En ces temps de disette budgétaire, pour soutenir le commerce et l’investissement français dans le monde, il est urgent de trouver les meilleures sources financières. « Mobiliser les fonds souverains est, et restera une priorité », souligne-t-on ainsi au ministère du Commerce extérieur. Il a été ainsi demandé à l’Agence française pour les investissements internationaux (Afii) « de se relancer » sur les fonds souverains.
« Une mission qui ne sera pas remise en cause par la fusion de l’Afii avec Ubifrance pour créer une grande agence capable de parler avec les Agences de promotion de l’investissement et du commerce dans le monde (qui s’appellera peut-être France International Entrepreneurs), puisque les deux lignes de métier, investissement étranger et accompagnement à l’international des entreprises françaises, seront maintenues », explique-t-on à la Lettre confidentielle au ministère des Affaires étrangères (MAE).
Principale région visée, le Golfe. Faire appel à la Chine, dont le président se trouve à l’heure actuelle en visite à Paris, paraît bien insuffisant, voire « prématuré », convient-on tant au ministère de l’Économie et des finances qu’au MAE. A la Chine, on préfère les amis très fidèles et très riches du Golfe. Il est vrai que la France a déjà entamé son opération de séduction auprès des pétromonarchies depuis le début de l’année. Et que sur les quelque 70 fonds souverains existant dans le monde, la région de la péninsule arabique se distingue tout particulièrement. Outre le plus puissant de la planète, le fonds saoudien Sama Foreign Holdings, le Golfe compte aussi les fonds émiriens Abu Dhabi Investment Authority (ADIA) et Mudabala Development Company ou encore le Qatar Investment Authority (QIA) et le Koweït Investment Authority (KIA).
En janvier dernier, Nicole Bricq s’est rendue aux Émirats arabes unis et à Oman dans le but de stimuler la coopération financière en matière de crédits export. Parallèlement, le Trésor et la Caisse des dépôts et consignations (CDC) menaient une mission en Arabie saoudite et la direction financière de la CDC discutait avec Mubadala de soutien aux crédits export français. Un conseiller économique du Trésor, Hervé Le Roy, venait aussi d’être officiellement chargé de coordonner les actions de Bercy en matière de coopération avec les fonds souverains.
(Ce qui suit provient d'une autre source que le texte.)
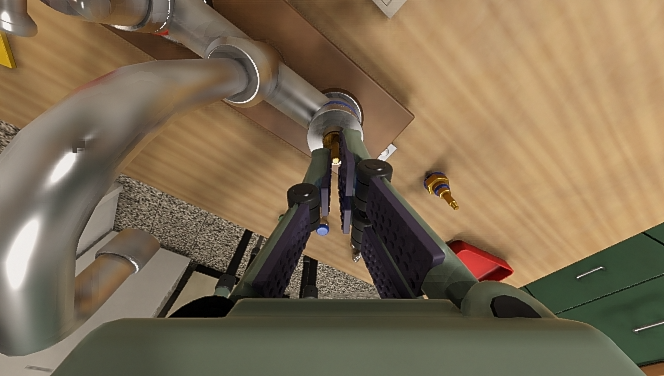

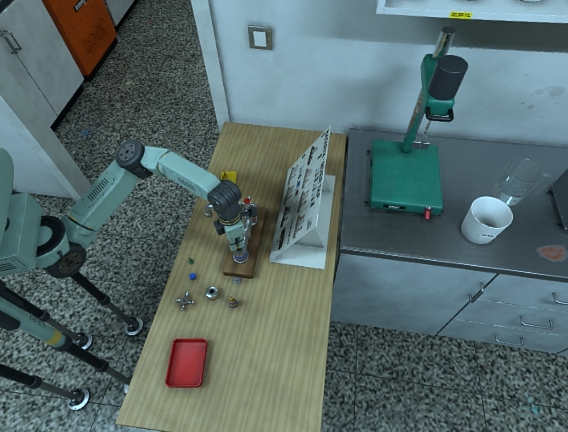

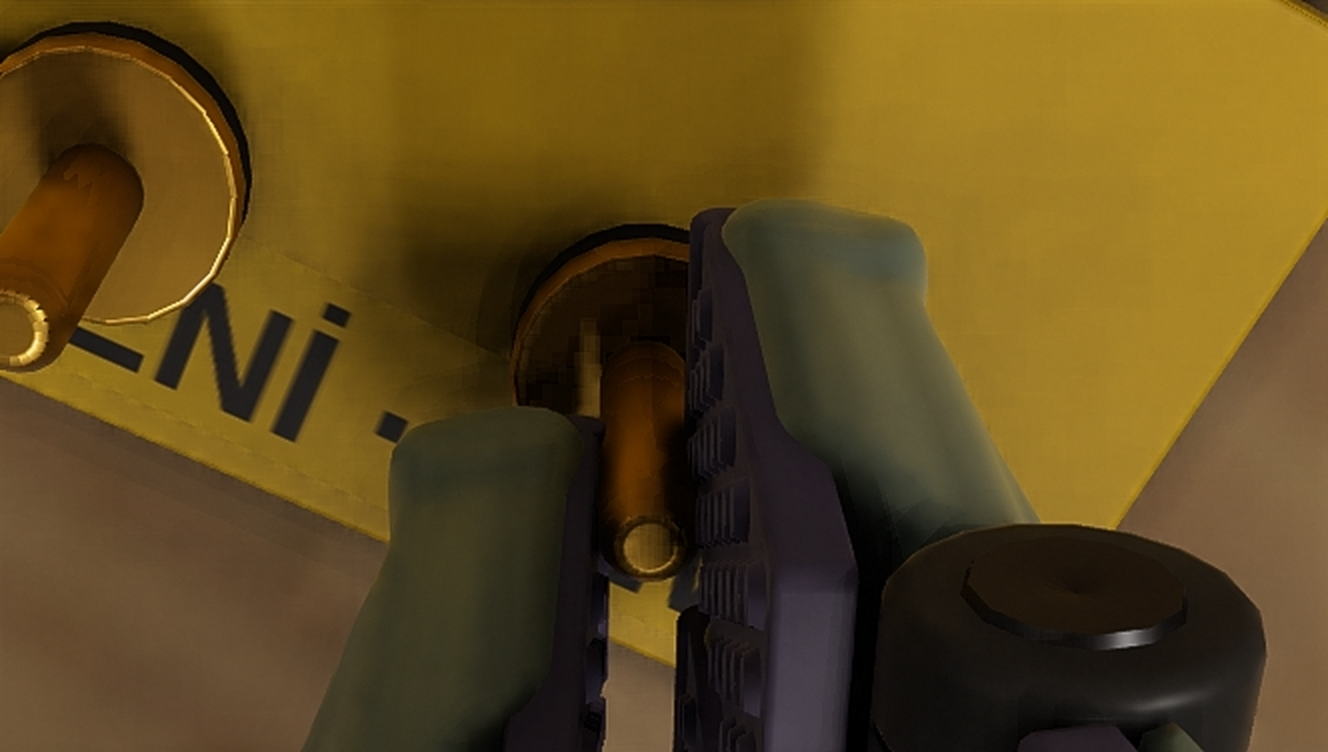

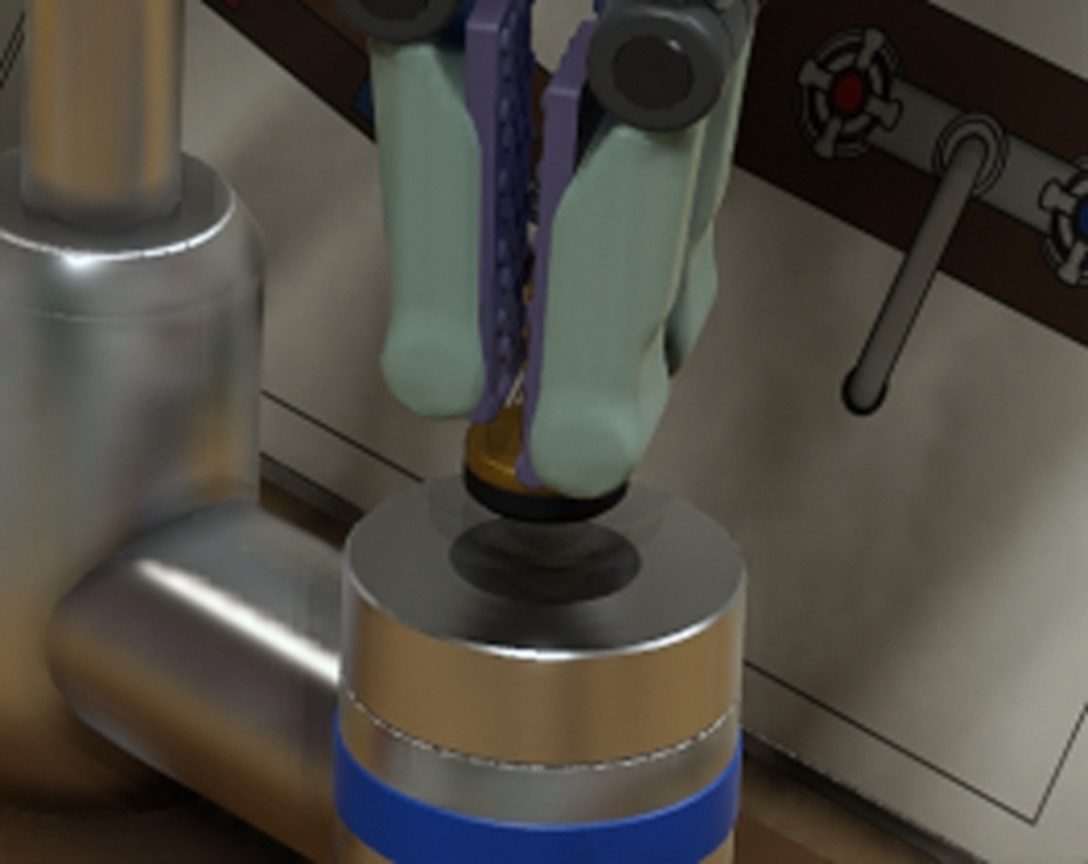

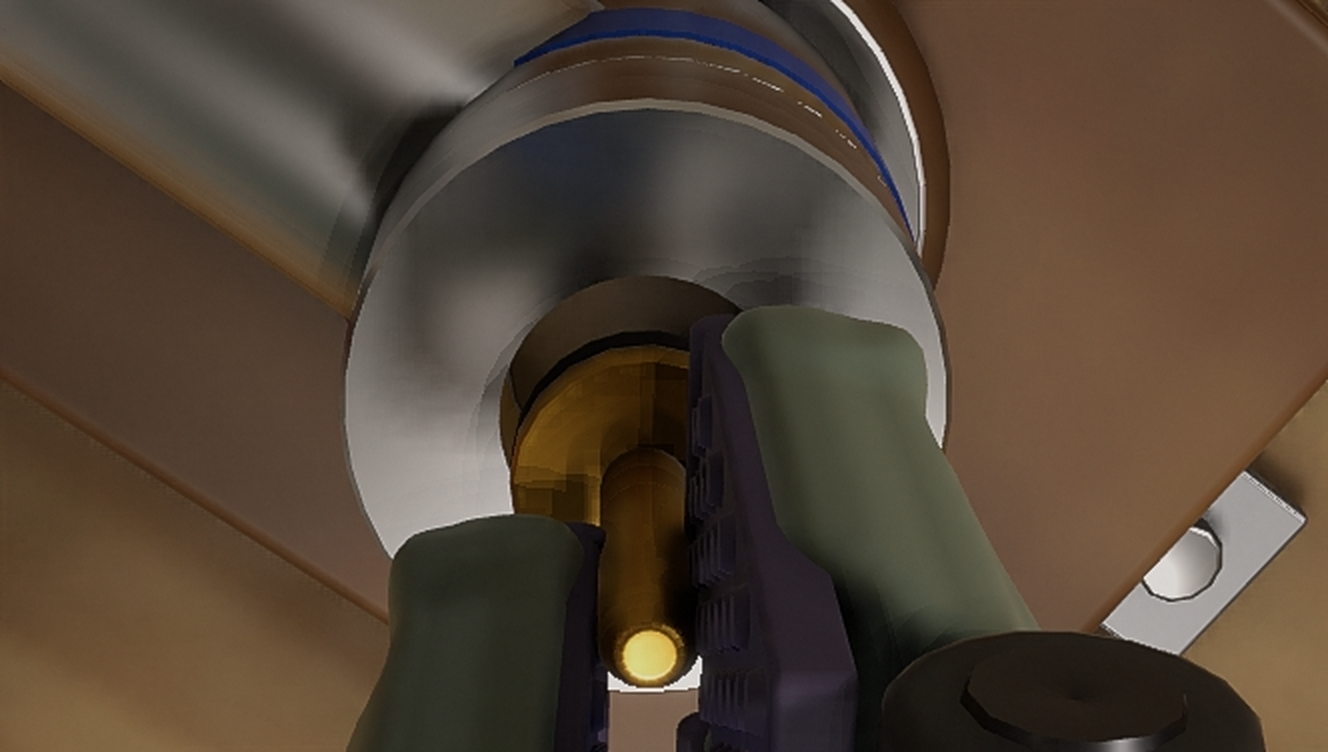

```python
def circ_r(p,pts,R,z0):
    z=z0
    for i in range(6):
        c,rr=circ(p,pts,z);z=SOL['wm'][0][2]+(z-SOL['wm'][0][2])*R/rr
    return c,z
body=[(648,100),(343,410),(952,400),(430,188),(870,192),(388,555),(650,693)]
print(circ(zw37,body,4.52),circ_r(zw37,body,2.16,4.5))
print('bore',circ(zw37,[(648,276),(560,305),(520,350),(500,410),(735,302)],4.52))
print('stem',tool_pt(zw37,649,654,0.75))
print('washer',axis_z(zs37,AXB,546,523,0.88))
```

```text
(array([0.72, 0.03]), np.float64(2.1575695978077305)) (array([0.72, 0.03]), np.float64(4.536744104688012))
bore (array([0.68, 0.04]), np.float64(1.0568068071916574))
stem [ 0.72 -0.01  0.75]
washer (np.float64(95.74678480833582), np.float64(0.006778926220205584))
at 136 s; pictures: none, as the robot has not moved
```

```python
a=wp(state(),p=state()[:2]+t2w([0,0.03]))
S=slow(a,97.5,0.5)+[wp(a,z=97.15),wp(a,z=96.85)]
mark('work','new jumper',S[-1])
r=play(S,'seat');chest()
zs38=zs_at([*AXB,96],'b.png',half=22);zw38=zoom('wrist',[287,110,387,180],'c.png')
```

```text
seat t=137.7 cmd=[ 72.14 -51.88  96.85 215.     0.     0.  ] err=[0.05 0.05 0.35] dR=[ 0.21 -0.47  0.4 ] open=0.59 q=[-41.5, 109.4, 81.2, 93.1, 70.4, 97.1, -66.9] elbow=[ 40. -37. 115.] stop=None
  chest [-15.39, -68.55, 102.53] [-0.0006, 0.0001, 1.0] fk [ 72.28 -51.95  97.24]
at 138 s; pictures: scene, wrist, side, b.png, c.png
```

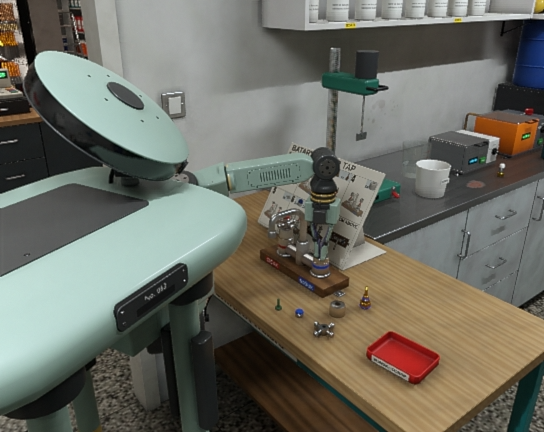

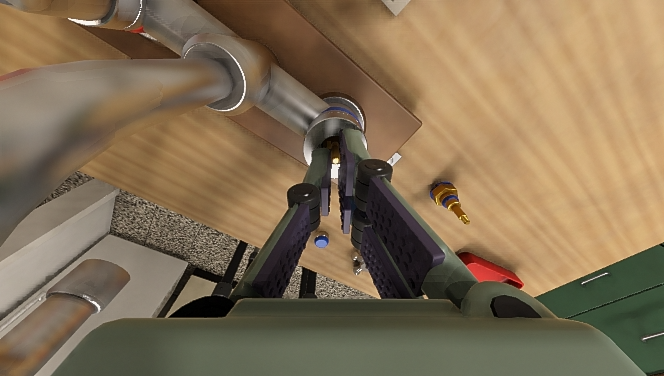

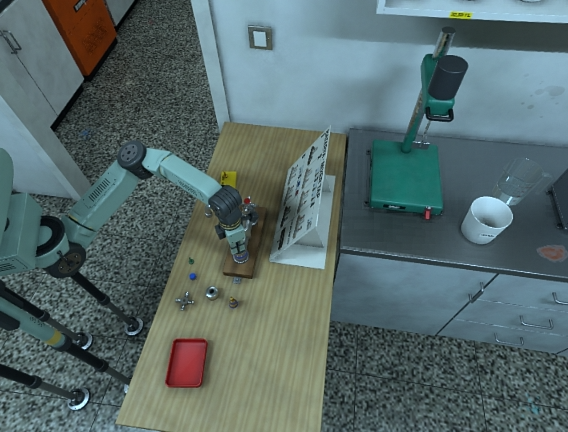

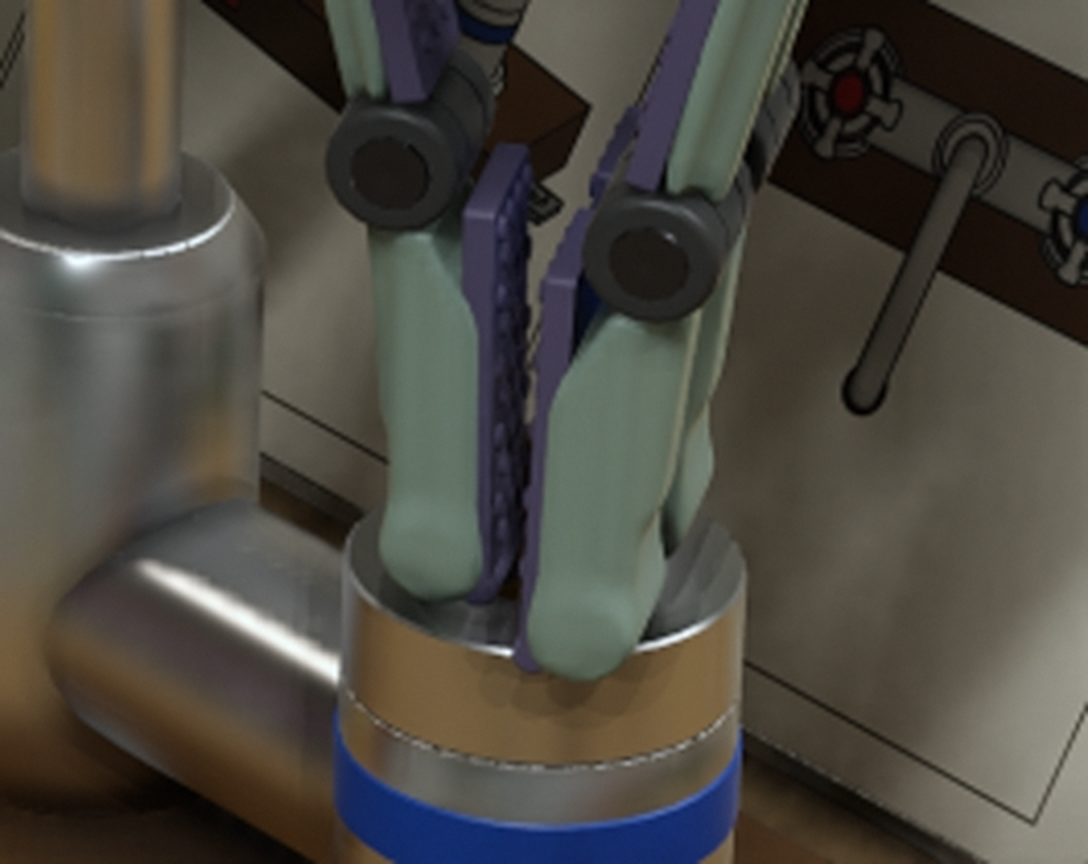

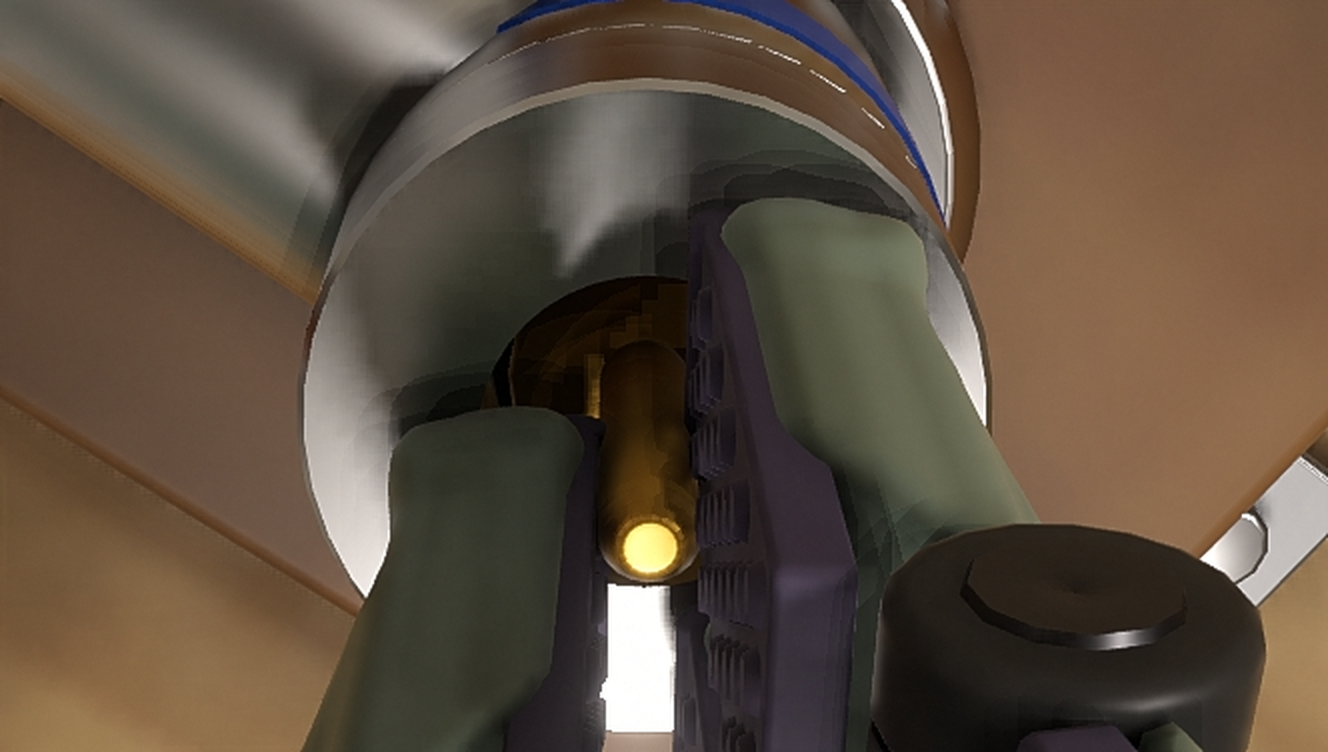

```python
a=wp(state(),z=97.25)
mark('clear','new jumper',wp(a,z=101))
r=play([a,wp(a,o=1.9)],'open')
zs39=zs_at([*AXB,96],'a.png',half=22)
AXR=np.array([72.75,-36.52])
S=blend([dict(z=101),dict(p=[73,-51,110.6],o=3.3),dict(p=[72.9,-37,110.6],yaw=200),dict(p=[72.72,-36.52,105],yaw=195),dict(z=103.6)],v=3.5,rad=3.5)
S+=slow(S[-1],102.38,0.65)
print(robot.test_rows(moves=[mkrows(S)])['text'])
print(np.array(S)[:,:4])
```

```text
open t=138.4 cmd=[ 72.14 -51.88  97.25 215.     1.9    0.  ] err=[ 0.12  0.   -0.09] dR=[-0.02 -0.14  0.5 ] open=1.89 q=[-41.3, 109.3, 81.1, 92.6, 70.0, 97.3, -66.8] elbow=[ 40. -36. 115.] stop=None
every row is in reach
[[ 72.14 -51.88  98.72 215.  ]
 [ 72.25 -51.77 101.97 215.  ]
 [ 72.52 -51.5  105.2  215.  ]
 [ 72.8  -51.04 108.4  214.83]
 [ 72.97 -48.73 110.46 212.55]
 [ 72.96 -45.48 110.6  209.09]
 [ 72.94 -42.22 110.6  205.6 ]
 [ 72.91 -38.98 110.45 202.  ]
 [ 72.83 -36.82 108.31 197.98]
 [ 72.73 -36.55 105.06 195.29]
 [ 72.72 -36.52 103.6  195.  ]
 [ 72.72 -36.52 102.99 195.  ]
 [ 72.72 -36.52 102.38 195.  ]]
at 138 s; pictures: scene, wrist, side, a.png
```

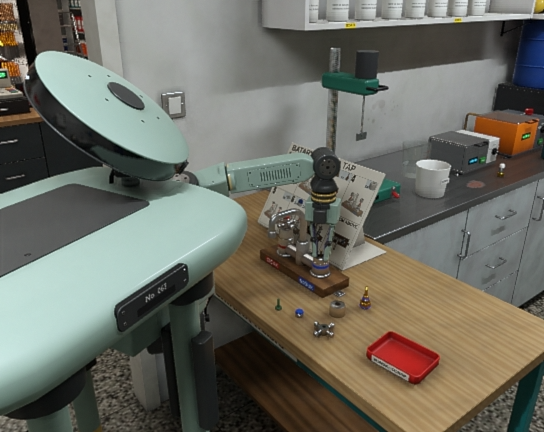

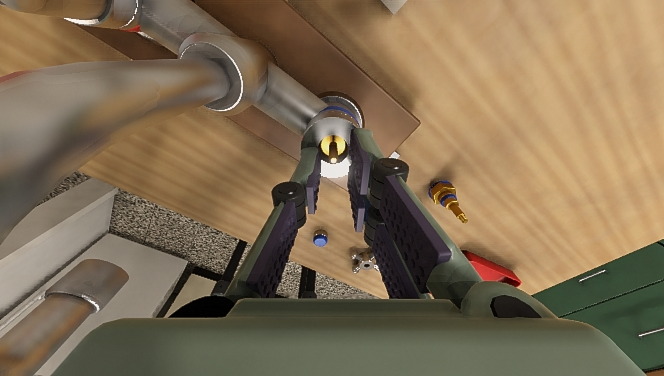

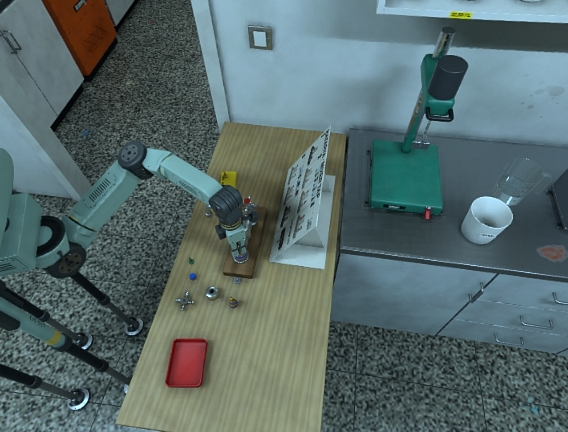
Plus récemment, dans le cadre de la diplomatie économique développée par Laurent Fabius, le MAE a créé une commission chargée de discuter de projets d’investissement avec l’Arabie saoudite. Cette structure, qui rassemble le Trésor, la CDC et la banque publique d’investissement Bpifrance, est présidée par Jacques Maire, le patron de la direction des Entreprises et de l’économie internationale au Quai d’Orsay, qui est chargée du suivi du dossier.
« Nous sommes en phase de réflexion et la commission ne s’est encore réunie qu’une seule fois », insiste un proche du dossier, qui assure que « rien, aucun projet n’est ficelé à ce jour ». Et l’interlocuteur de la LC de se montrer « surpris », sinon excédé, par des annonces qui auraient filtré, via le ministère du Redressement productif, de projets d’exportations françaises dans des domaines sensibles, comme l’armement et le nucléaire, qui seraient garantis avec de l’argent saoudien.
« Ce qui est vrai, en revanche, précise-t-on au MAE, c’est que les fonds souverains sont intéressés par du solide. Leur première priorité, ce sont des placements sûrs. Et du moment qu’ils ne risquent pas de perdre leur capital, alors ils ne recherchent pas de gros rendements ». La France est un pays stable, « il faut encore le faire savoir », assure l’interlocuteur de la LC, qui estime « qu’on n’a pas assez dragué ces gens-là », évoquant notamment la Banque islamique de développement, avec laquelle « il serait bon de s’associer pour le financement de projets avec des Français ».